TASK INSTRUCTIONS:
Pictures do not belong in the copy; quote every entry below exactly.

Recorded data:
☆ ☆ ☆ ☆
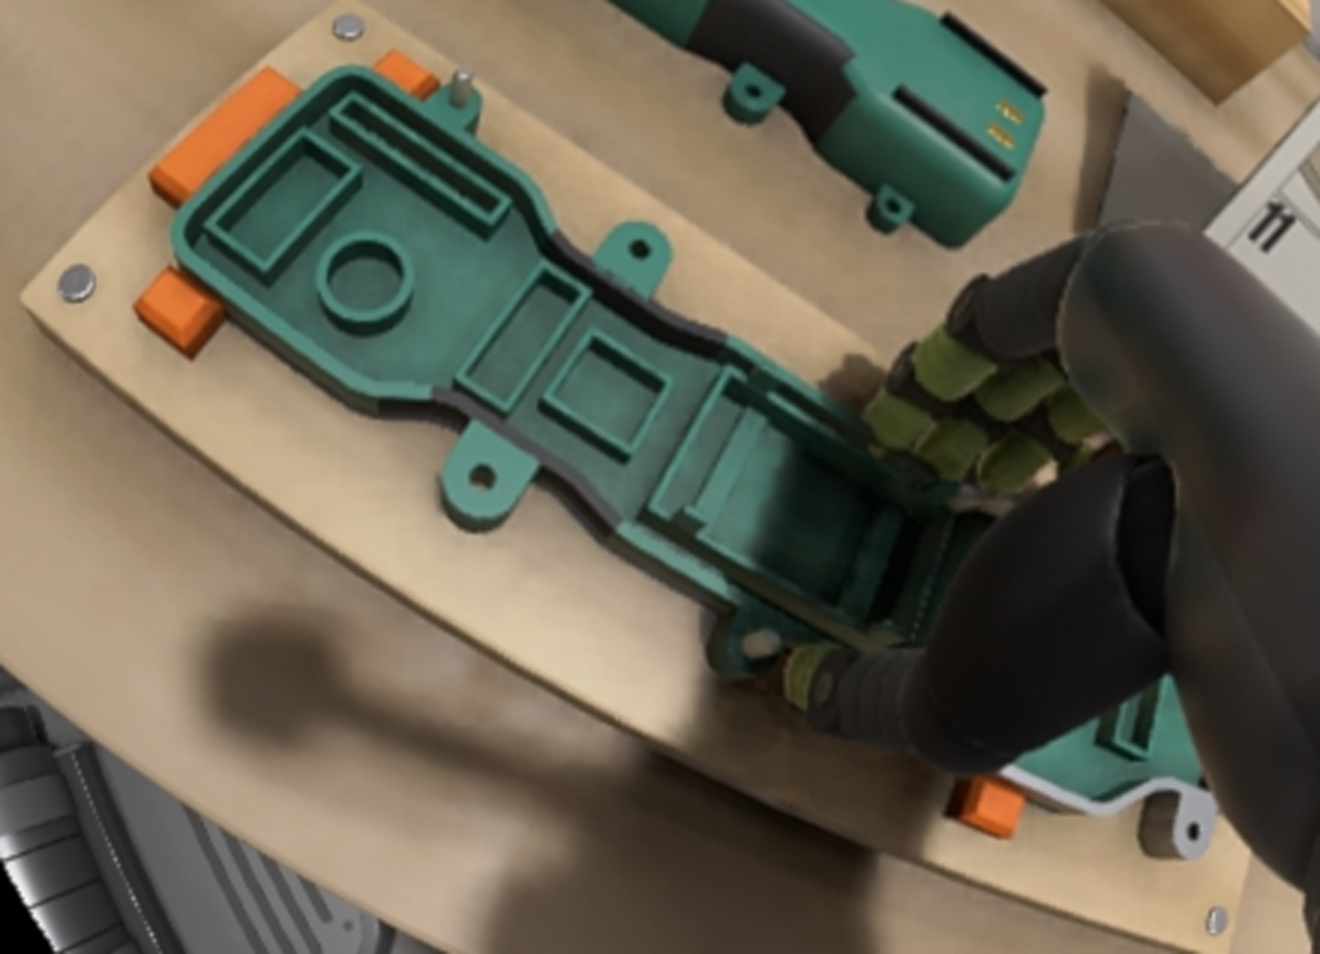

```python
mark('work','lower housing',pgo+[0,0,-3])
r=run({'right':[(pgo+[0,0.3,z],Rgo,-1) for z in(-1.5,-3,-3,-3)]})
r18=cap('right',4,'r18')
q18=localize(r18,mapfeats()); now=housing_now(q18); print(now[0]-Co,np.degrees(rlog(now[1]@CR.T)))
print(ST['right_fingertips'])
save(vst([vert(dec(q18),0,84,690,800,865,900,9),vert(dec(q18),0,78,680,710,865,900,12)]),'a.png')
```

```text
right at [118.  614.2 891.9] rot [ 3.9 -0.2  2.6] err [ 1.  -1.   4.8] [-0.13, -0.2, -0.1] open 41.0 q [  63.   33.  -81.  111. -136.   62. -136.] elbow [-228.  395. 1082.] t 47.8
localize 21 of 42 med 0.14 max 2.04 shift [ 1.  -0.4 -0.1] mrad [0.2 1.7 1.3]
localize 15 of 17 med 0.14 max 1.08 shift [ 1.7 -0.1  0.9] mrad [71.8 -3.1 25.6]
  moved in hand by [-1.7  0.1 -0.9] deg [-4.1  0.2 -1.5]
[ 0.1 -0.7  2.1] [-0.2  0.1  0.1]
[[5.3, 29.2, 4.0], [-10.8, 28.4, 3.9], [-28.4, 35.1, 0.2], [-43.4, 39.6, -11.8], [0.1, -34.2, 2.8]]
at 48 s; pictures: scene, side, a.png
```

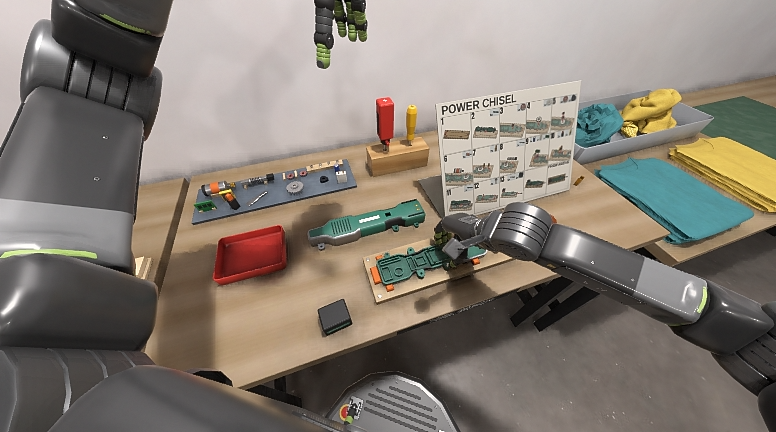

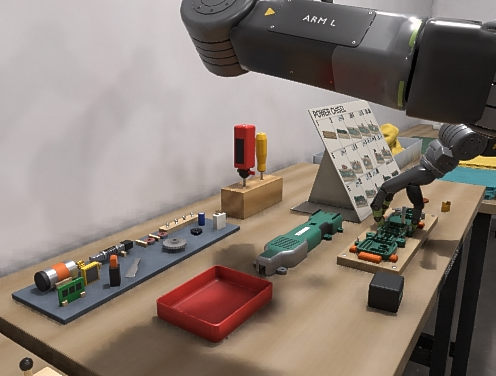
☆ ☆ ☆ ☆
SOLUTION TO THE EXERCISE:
```python
mark('work','lower housing',pgo+[0,0,-3])
r=run({'right':[(pgo+[0,0.3,z],Rgo,-1) for z in(-1.5,-3,-3,-3)]})
r18=cap('right',4,'r18')
q18=localize(r18,mapfeats()); now=housing_now(q18); print(now[0]-Co,np.degrees(rlog(now[1]@CR.T)))
print(ST['right_fingertips'])
save(vst([vert(dec(q18),0,84,690,800,865,900,9),vert(dec(q18),0,78,680,710,865,900,12)]),'a.png')
```

```text
right at [118.  614.2 891.9] rot [ 3.9 -0.2  2.6] err [ 1.  -1.   4.8] [-0.13, -0.2, -0.1] open 41.0 q [  63.   33.  -81.  111. -136.   62. -136.] elbow [-228.  395. 1082.] t 47.8
localize 21 of 42 med 0.14 max 2.04 shift [ 1.  -0.4 -0.1] mrad [0.2 1.7 1.3]
localize 15 of 17 med 0.14 max 1.08 shift [ 1.7 -0.1  0.9] mrad [71.8 -3.1 25.6]
  moved in hand by [-1.7  0.1 -0.9] deg [-4.1  0.2 -1.5]
[ 0.1 -0.7  2.1] [-0.2  0.1  0.1]
[[5.3, 29.2, 4.0], [-10.8, 28.4, 3.9], [-28.4, 35.1, 0.2], [-43.4, 39.6, -11.8], [0.1, -34.2, 2.8]]
at 48 s; pictures: scene, side, a.png
```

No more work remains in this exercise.